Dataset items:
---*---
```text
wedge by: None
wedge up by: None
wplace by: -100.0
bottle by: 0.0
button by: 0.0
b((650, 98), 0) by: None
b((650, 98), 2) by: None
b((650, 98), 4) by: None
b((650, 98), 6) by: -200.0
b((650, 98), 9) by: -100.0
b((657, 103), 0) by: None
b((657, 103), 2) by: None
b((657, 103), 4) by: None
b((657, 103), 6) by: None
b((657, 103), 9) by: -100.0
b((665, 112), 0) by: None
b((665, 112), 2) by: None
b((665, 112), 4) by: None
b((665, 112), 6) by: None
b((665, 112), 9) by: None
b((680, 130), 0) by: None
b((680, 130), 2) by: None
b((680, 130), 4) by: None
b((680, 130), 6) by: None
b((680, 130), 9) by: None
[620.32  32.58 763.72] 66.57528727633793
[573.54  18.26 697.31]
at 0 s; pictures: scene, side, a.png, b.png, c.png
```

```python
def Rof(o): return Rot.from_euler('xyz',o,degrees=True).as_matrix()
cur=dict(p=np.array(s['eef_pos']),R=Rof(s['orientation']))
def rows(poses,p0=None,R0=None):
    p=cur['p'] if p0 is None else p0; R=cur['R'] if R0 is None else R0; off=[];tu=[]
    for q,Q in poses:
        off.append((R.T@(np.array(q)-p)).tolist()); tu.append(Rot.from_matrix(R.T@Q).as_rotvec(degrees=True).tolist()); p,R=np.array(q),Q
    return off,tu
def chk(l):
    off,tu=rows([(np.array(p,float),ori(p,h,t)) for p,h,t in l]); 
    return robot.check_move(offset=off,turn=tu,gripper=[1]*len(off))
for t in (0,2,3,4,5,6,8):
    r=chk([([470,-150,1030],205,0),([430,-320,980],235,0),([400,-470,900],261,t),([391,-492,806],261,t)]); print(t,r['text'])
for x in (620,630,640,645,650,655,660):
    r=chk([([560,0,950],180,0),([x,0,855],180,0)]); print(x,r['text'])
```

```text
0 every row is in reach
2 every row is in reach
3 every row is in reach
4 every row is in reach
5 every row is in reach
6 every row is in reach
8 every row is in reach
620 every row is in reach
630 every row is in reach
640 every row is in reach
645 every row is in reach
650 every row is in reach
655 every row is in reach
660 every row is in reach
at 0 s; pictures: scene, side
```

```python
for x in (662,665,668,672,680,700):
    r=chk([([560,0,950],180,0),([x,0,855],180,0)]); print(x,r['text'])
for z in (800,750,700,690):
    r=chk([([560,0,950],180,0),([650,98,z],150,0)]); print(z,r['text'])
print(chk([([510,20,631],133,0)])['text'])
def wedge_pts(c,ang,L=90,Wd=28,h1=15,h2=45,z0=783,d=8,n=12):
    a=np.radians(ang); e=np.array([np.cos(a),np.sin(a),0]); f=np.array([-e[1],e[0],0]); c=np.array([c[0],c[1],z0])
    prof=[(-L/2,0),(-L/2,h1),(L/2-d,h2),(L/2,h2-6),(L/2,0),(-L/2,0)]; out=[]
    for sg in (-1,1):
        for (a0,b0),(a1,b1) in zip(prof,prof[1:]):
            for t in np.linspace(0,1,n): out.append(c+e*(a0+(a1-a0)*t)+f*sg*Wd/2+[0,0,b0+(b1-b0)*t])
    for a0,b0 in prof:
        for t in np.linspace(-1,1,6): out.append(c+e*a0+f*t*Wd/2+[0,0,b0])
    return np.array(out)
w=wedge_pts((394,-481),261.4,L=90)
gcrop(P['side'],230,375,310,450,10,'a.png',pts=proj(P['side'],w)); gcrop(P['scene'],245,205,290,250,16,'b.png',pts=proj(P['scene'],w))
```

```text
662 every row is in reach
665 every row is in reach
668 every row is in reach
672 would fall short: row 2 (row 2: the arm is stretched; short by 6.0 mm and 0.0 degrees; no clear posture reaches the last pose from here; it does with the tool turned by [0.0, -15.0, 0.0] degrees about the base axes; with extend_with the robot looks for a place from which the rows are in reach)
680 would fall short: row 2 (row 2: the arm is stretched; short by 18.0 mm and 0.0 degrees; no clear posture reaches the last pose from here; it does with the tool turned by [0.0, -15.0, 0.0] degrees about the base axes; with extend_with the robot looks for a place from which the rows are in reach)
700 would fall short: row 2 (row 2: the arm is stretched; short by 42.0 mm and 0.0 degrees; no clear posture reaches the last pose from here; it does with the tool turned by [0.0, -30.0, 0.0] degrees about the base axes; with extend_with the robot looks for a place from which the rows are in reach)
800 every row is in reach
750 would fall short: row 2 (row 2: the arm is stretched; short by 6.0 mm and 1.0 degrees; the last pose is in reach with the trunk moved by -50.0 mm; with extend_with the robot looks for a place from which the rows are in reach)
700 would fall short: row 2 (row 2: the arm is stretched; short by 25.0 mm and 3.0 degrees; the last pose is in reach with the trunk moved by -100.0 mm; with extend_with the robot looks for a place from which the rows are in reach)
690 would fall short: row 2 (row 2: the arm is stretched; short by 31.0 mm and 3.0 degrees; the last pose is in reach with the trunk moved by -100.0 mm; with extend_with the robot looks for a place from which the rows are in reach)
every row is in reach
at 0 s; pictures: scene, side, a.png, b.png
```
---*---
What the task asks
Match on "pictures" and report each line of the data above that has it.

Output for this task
at 0 s; pictures: scene, side, a.png, b.png, c.png
at 0 s; pictures: scene, side
at 0 s; pictures: scene, side, a.png, b.png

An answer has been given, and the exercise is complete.